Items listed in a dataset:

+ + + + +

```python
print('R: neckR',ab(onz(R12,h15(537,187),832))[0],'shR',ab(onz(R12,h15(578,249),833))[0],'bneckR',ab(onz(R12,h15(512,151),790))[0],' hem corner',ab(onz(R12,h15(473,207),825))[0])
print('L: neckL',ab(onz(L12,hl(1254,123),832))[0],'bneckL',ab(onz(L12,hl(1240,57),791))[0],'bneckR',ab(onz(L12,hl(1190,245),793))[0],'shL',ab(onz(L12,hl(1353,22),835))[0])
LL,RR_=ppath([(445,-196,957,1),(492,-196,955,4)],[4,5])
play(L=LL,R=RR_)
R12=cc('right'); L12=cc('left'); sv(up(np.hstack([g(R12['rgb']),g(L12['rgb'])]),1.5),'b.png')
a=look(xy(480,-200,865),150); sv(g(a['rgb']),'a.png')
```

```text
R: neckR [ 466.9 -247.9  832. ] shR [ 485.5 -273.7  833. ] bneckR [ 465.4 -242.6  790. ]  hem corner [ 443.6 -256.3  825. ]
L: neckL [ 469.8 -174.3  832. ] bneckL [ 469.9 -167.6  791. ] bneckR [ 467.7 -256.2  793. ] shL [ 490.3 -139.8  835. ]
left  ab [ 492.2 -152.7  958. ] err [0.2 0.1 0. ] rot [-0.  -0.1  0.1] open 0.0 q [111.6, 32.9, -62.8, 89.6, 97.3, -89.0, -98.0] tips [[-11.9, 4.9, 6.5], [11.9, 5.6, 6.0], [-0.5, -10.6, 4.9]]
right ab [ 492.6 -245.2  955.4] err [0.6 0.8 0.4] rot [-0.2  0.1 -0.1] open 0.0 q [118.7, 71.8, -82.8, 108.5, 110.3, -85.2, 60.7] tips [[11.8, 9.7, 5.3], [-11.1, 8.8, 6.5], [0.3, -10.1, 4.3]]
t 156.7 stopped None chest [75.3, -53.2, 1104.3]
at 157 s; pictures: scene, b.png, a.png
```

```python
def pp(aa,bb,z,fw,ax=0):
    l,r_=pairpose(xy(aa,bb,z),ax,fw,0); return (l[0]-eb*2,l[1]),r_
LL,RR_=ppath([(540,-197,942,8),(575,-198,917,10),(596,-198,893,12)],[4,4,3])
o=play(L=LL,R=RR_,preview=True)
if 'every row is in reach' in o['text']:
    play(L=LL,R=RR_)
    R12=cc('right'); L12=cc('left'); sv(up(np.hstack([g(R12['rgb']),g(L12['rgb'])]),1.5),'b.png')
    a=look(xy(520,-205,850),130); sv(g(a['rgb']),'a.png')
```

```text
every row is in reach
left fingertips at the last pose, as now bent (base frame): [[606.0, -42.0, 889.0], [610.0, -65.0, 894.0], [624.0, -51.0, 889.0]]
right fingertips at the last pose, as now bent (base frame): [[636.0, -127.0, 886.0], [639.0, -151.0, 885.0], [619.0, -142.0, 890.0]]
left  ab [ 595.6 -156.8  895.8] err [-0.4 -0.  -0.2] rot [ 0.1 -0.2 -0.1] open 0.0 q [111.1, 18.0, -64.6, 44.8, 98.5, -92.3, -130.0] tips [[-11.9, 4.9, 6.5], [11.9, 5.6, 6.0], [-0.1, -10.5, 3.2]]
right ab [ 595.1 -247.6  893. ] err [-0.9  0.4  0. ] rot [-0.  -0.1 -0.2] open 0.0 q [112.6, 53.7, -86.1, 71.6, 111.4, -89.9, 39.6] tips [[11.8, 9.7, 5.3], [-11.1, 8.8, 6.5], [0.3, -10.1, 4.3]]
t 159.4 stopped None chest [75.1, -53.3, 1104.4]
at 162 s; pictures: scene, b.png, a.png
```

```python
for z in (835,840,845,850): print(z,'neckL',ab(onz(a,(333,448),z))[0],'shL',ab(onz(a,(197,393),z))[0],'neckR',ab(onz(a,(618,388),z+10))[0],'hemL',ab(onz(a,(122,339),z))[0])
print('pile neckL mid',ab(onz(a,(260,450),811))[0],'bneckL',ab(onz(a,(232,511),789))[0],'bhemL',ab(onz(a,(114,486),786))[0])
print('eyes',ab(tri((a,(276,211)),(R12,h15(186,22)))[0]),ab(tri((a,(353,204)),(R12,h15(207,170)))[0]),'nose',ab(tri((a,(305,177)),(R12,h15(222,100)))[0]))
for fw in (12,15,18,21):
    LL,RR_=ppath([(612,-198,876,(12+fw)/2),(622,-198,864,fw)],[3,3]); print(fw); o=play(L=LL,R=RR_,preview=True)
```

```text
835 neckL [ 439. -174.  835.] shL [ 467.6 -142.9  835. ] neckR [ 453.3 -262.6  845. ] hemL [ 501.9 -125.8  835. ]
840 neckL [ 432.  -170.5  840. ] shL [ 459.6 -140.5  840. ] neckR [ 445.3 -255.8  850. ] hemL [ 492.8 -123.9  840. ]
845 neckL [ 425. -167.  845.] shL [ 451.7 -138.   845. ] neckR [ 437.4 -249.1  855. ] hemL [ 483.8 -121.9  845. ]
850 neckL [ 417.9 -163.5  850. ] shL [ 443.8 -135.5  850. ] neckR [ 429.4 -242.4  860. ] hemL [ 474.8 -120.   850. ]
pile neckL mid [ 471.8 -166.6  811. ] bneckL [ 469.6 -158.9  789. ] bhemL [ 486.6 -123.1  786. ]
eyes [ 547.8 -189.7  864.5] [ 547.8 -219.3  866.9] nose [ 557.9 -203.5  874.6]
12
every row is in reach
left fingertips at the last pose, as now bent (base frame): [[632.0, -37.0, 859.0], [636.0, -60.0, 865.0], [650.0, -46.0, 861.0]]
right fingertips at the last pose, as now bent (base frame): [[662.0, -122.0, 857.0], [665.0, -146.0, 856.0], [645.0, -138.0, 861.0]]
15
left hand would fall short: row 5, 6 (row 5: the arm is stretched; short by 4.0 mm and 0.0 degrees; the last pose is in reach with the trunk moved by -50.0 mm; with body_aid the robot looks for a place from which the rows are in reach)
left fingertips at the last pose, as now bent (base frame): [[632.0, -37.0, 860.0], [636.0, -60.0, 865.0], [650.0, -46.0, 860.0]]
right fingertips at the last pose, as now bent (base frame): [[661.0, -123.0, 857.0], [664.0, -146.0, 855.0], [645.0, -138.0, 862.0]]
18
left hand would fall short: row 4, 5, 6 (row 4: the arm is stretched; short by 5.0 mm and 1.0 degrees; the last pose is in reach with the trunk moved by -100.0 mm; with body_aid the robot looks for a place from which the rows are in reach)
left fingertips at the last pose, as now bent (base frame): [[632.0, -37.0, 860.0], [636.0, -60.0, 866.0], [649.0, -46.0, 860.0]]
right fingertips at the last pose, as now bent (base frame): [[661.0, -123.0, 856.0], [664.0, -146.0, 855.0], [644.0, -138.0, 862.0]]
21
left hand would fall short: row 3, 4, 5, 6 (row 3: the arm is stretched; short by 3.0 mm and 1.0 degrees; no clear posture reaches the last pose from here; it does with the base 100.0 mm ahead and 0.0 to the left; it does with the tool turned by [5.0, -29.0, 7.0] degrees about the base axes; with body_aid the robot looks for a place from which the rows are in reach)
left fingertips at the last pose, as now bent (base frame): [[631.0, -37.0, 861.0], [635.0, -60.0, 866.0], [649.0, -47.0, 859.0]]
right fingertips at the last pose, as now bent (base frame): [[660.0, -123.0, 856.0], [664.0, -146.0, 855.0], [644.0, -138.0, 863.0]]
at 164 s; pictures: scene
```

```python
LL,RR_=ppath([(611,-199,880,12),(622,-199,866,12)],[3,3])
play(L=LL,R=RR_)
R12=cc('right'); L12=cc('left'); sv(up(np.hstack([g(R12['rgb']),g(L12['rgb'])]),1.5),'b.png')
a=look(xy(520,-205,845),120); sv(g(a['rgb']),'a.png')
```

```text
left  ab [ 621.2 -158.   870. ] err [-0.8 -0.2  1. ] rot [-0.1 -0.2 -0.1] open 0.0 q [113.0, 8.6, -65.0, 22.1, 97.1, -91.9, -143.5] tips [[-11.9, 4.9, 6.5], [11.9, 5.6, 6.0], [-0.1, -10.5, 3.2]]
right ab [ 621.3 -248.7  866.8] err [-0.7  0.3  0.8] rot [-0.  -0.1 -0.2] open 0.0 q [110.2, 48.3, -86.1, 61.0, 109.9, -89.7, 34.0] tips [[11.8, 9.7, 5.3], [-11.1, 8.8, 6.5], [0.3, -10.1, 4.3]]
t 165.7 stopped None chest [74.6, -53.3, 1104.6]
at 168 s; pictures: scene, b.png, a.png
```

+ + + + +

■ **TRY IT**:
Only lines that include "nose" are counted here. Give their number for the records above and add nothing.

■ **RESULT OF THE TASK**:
2